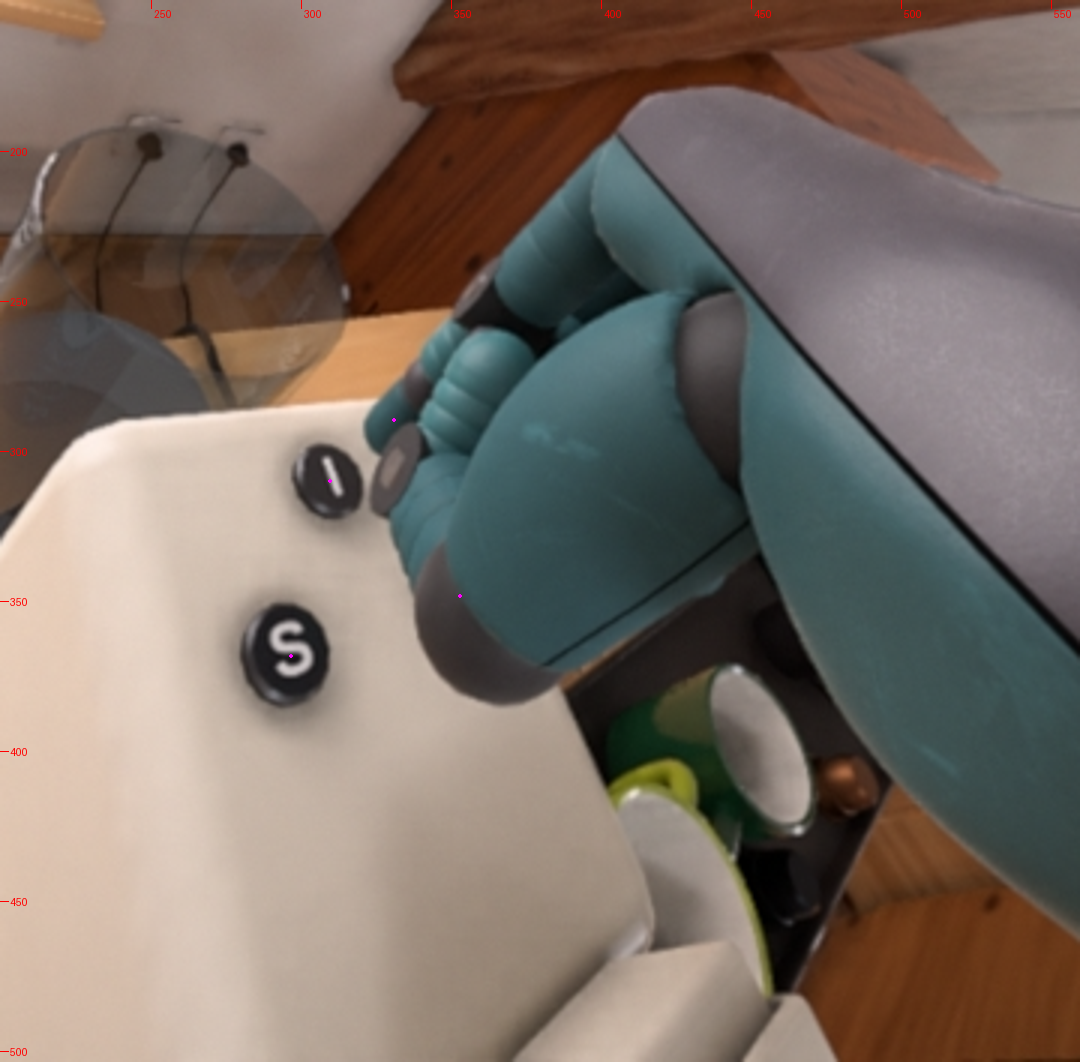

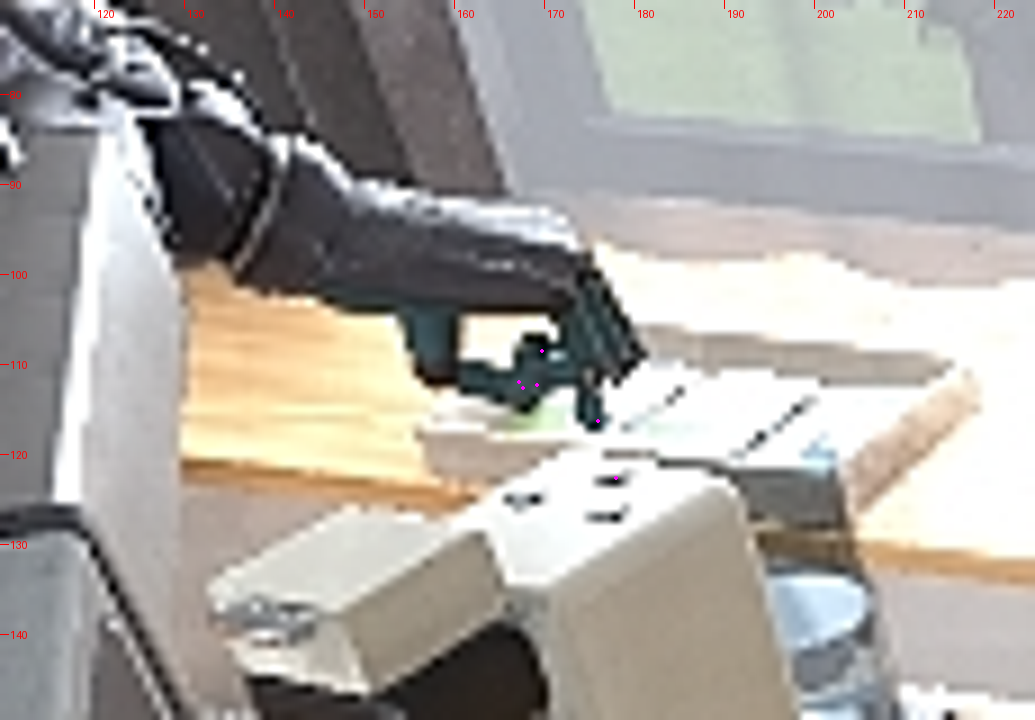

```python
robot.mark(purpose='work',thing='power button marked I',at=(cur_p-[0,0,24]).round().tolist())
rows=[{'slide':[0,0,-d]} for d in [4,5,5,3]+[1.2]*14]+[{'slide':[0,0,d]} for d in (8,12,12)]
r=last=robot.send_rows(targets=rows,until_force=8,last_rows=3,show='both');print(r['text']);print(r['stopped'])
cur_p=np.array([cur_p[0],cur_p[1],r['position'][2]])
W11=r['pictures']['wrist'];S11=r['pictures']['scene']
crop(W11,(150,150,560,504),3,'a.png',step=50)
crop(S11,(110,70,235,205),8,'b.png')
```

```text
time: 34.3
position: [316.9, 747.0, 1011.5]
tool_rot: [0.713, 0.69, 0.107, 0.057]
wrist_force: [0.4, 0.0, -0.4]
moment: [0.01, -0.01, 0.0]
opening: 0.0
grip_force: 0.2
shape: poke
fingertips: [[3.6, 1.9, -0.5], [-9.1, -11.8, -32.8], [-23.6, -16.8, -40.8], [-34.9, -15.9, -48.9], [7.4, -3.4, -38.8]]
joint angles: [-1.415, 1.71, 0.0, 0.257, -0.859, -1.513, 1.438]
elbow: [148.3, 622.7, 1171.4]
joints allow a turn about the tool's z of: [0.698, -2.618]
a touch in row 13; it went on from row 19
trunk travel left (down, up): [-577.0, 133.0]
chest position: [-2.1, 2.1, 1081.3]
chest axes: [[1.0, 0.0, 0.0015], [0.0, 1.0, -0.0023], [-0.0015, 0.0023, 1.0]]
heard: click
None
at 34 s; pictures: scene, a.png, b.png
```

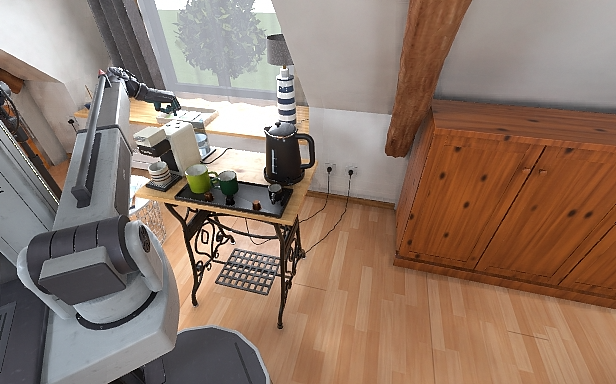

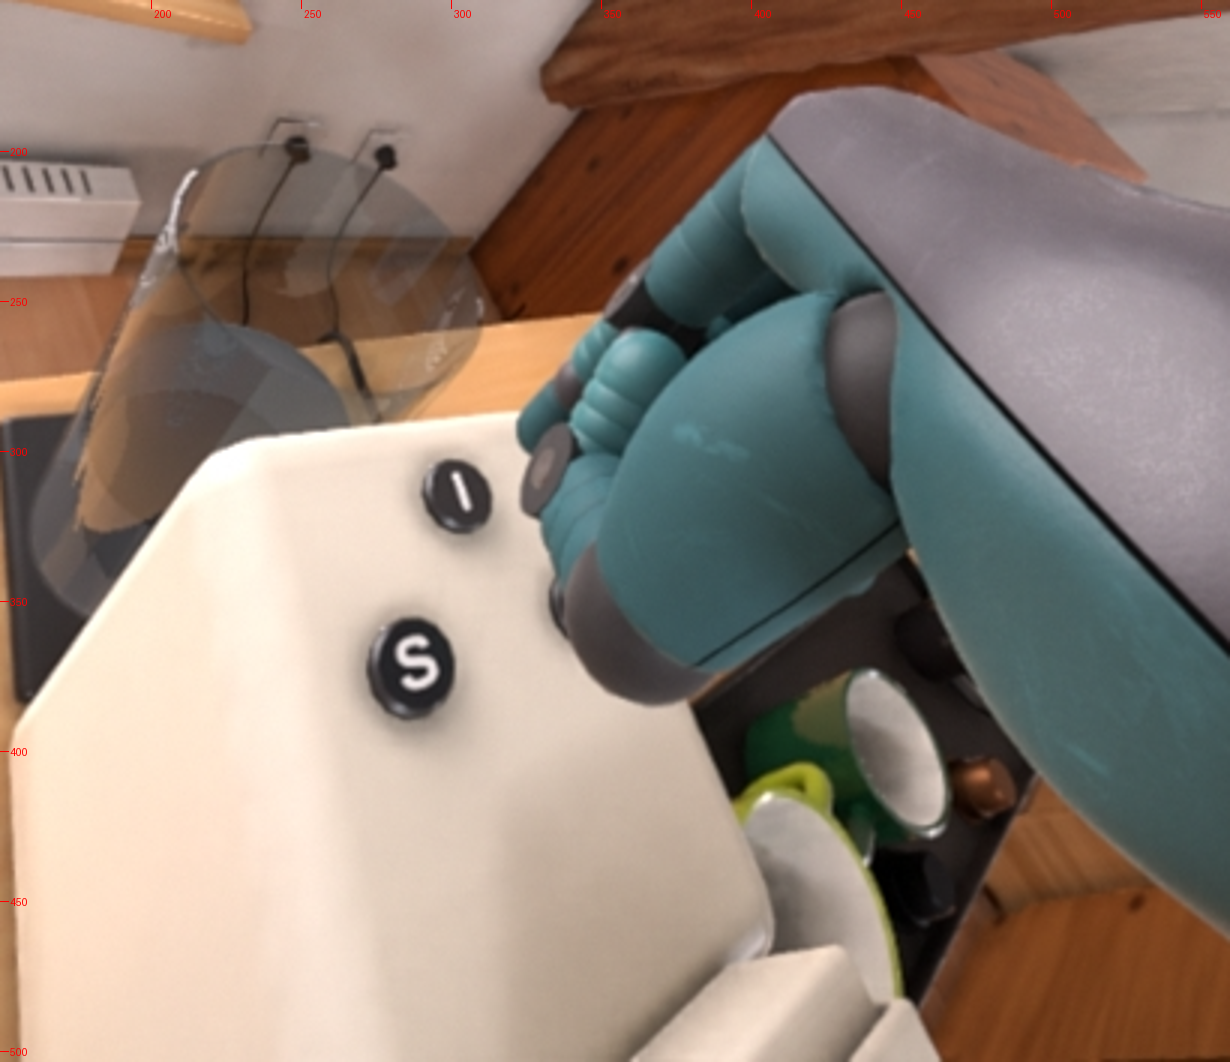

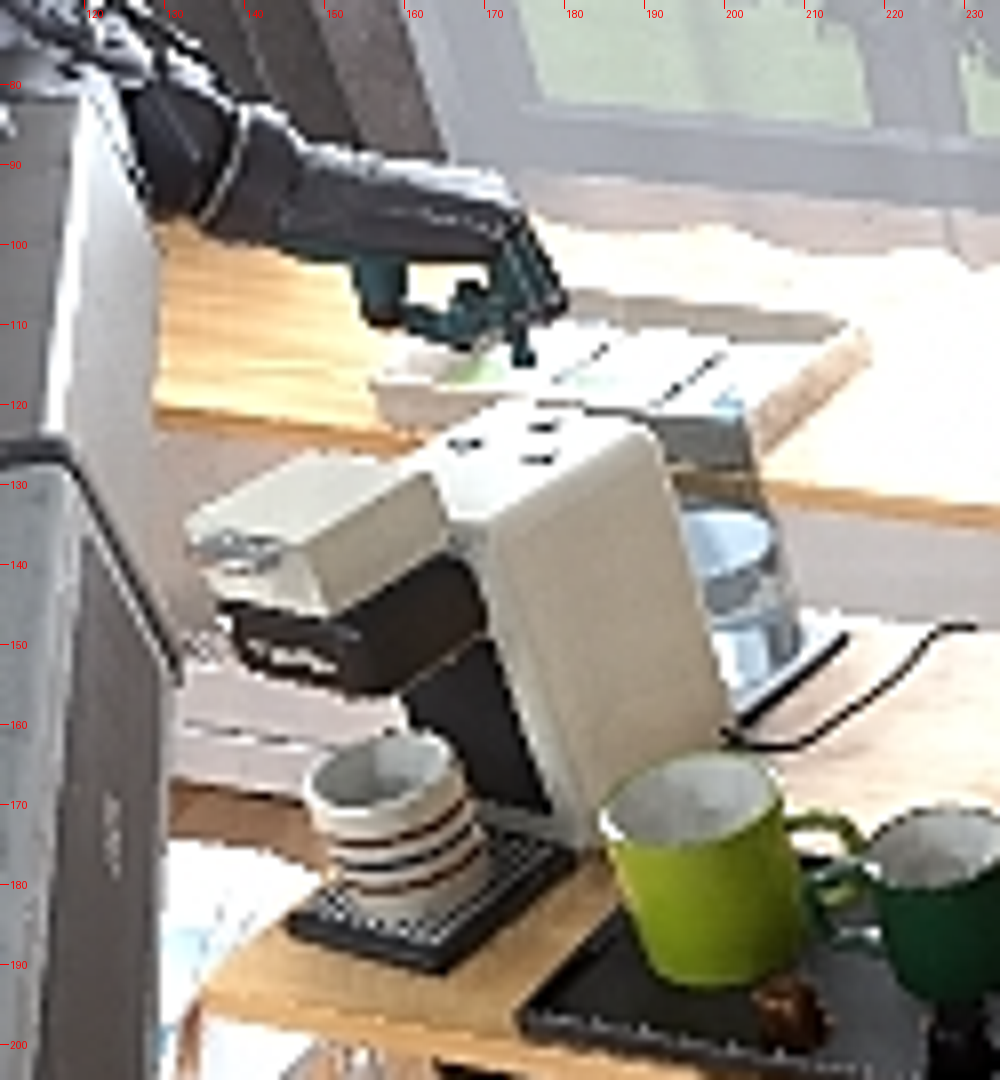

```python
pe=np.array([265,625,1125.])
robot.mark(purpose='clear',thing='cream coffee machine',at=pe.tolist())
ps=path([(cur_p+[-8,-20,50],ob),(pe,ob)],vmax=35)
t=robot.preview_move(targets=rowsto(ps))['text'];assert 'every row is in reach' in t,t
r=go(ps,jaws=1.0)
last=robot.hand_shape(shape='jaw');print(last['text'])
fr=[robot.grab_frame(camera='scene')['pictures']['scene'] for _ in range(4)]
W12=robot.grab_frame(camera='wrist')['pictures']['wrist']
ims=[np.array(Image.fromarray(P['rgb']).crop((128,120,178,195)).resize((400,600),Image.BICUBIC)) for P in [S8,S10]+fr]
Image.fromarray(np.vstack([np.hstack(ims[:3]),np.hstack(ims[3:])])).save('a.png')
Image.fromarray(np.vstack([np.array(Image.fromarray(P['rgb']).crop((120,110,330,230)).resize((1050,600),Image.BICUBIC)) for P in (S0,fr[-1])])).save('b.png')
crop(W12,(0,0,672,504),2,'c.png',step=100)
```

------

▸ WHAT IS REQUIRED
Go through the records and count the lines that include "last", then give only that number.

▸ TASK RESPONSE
2